SolarReserve Gets Shaking With Salt Storage Concept In Nevada Desert

A specific issue concerning solar power is that it is inconsistent due to irregular sunshine and the simple fact that old Sol stays hidden in the evening. That said some solar companies are resorting to liquefied salt to deal with the problem. Recently SolarReserve, a new venture based in Santa Monica, California announced a plan to construct a one hundred megawatt solar facility in the Nevada desert. Their core business is capturing solar energy with Concentrated solar power and mirrors and they store the power using ultra heated liquid salt. SolarReserve plans to sell their generated power to the NV Energy, a Nevada utility company.

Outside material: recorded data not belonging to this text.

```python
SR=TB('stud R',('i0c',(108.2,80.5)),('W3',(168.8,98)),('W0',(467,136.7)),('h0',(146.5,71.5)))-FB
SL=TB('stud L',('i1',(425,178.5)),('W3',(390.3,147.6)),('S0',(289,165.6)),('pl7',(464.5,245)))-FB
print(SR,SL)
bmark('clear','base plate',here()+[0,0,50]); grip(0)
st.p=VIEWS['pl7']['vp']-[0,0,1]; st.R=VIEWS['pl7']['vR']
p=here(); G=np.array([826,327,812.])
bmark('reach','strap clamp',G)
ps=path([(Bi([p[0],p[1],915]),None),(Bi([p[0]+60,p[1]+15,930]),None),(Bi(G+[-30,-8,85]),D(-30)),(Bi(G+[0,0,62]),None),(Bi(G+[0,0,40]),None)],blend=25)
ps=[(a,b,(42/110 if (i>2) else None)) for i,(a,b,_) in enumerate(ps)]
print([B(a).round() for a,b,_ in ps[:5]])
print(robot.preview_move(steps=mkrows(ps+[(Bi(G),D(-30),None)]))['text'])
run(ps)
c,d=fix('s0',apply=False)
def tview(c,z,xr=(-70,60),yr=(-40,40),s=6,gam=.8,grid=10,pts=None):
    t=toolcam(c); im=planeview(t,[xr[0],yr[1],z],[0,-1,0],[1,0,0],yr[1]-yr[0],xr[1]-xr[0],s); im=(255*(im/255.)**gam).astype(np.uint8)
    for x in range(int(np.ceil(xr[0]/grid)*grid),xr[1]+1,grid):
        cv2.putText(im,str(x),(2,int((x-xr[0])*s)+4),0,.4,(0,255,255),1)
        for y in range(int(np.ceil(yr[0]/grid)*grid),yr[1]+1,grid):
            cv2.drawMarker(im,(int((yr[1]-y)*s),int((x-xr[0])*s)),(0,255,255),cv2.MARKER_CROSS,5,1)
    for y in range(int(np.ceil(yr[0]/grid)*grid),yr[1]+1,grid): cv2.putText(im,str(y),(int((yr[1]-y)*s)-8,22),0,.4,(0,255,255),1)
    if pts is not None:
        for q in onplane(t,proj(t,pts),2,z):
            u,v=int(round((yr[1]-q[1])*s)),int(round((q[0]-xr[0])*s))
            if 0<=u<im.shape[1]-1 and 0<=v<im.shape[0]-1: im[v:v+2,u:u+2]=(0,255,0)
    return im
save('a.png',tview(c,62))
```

The installation is named the Crescent Dunes Solar Energy Project and it is located close to the community of Tonopah, Nye County, Nevada. It is under development by a sub business of SolarReserve called Tonopah Solar Energy, LLC. The power plant is supposed to break ground near the end of 2010 and it is predicted it will generate four hundred eighty thousand MWh’s per year, able to feed current to approximately seven five thousand residences at its top production.

There are numerous companies out there constructing solar thermal power facilities [plants that capture sun irradiation with mirrors and lenses that focus sunlight toward a steam turbine], SolarReserve is one of a few businesses investigating the use of super heated salt to store their power. SolarReserve has licensed the use of the technology for energy stowage from United Technologies Corp, a Rocketdyne – UTC entity. NV Energy Exec’s said this storing tech capability was a large part of why they chose SolarReserve as a power purveyor.

SolarReserve has big plans and wants to construct five Gigawatts of utility type solar thermal plants globally, ranging from thirty to five hundred MWs. They have already applied for a one hundred fifty MW installation to be built in the California desert east of Palm Springs, California. Rocketdyne had demonstrated the technology as far back as ten years ago at a plant known as “Solar II,” built with the DOE in Barstow, California.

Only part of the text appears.